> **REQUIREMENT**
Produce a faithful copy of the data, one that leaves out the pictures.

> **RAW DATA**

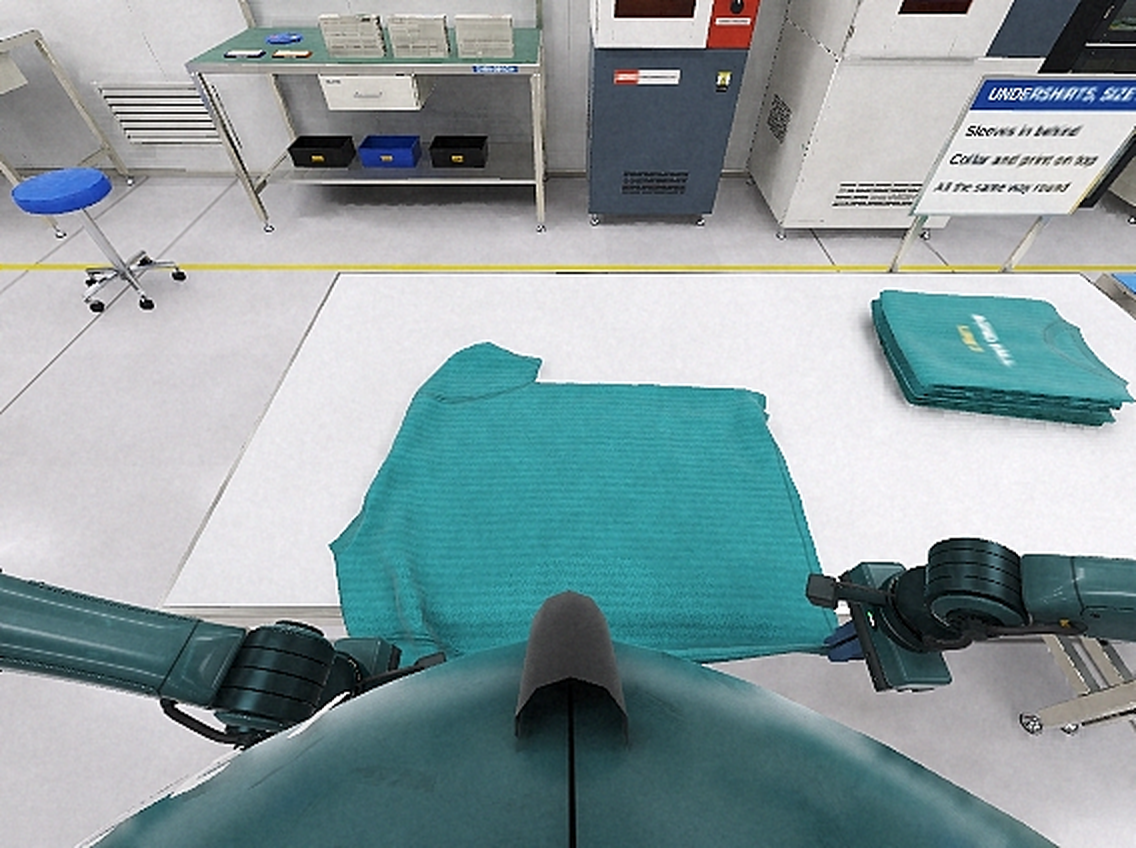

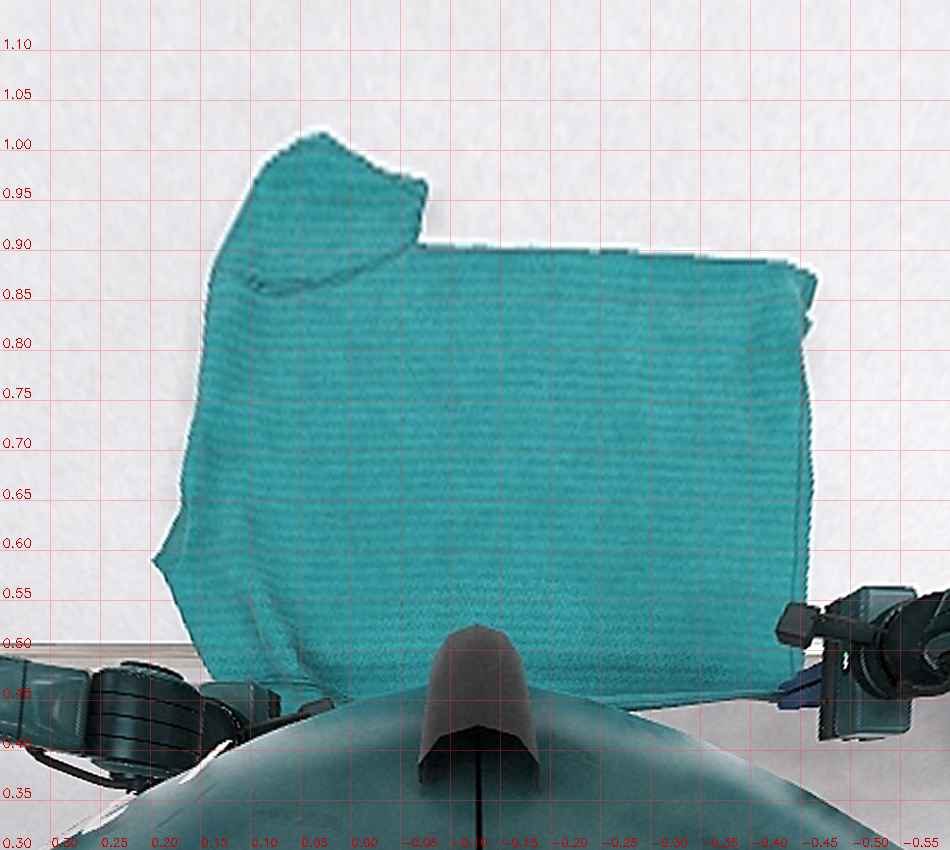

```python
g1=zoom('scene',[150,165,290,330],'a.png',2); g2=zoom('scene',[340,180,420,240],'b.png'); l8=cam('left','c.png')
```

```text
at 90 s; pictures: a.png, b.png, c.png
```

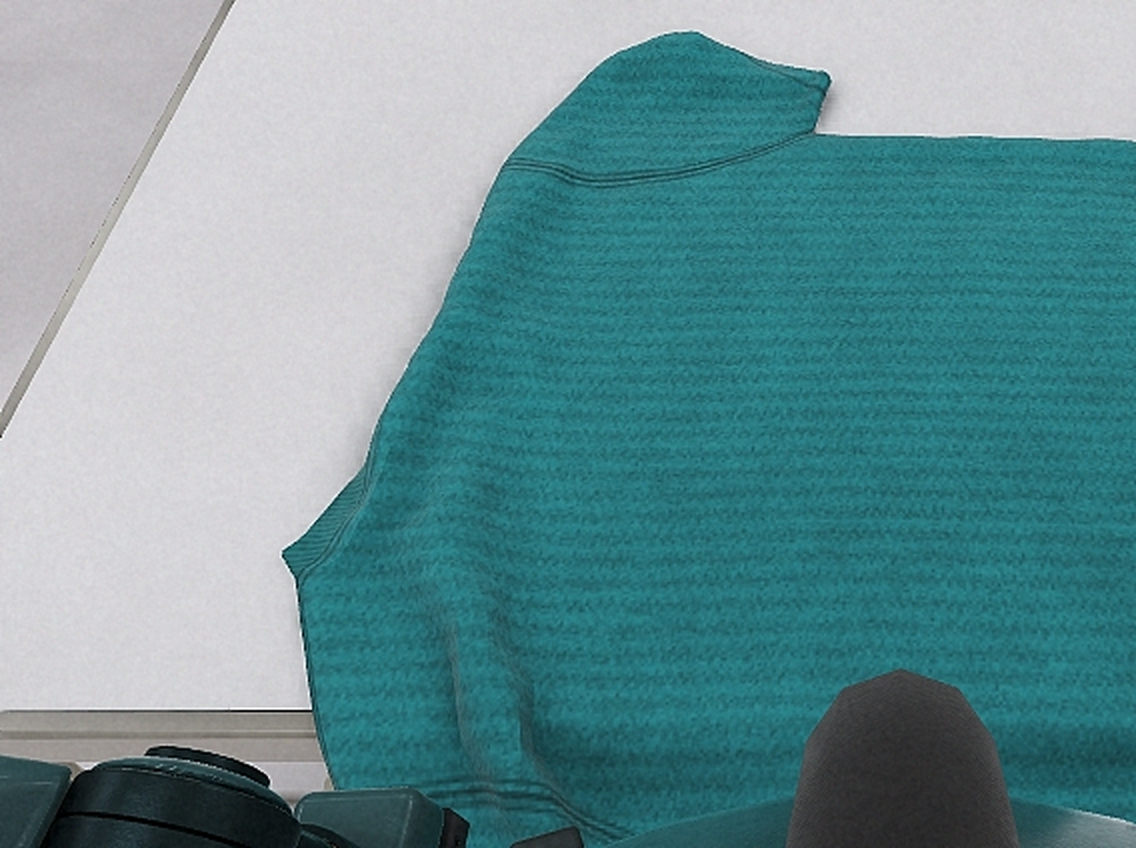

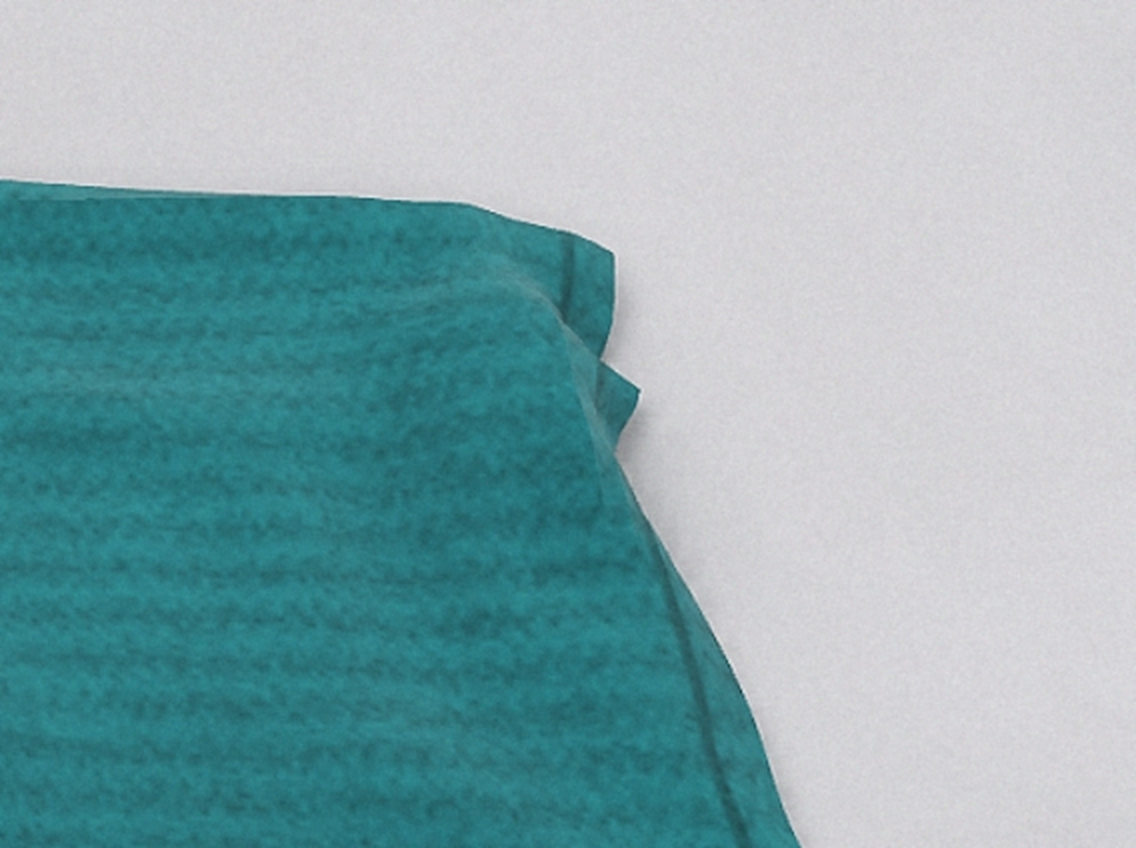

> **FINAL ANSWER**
```python
g1=zoom('scene',[150,165,290,330],'a.png',2); g2=zoom('scene',[340,180,420,240],'b.png'); l8=cam('left','c.png')
```

```text
at 90 s; pictures: a.png, b.png, c.png
```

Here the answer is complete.